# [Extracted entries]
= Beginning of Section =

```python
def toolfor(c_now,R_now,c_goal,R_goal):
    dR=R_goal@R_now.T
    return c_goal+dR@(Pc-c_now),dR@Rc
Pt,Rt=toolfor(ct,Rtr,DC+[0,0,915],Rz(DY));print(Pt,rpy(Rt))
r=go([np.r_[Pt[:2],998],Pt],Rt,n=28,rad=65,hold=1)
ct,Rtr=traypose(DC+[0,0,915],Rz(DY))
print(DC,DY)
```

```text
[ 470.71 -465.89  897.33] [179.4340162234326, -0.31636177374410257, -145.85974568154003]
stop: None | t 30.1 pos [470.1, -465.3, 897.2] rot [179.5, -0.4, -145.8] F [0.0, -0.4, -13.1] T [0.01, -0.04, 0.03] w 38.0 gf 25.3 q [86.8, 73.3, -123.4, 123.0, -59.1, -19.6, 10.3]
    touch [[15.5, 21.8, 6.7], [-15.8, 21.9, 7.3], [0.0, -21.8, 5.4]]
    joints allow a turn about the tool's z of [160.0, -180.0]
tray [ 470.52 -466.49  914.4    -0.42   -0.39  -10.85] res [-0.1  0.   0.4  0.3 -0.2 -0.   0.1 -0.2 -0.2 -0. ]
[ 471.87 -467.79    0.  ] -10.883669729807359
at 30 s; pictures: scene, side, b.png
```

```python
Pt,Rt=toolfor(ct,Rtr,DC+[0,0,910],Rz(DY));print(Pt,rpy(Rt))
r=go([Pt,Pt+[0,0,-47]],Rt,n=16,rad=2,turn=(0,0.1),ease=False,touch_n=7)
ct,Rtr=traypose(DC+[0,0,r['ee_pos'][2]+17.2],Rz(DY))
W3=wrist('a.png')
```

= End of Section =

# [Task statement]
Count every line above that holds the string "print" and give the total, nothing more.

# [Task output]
3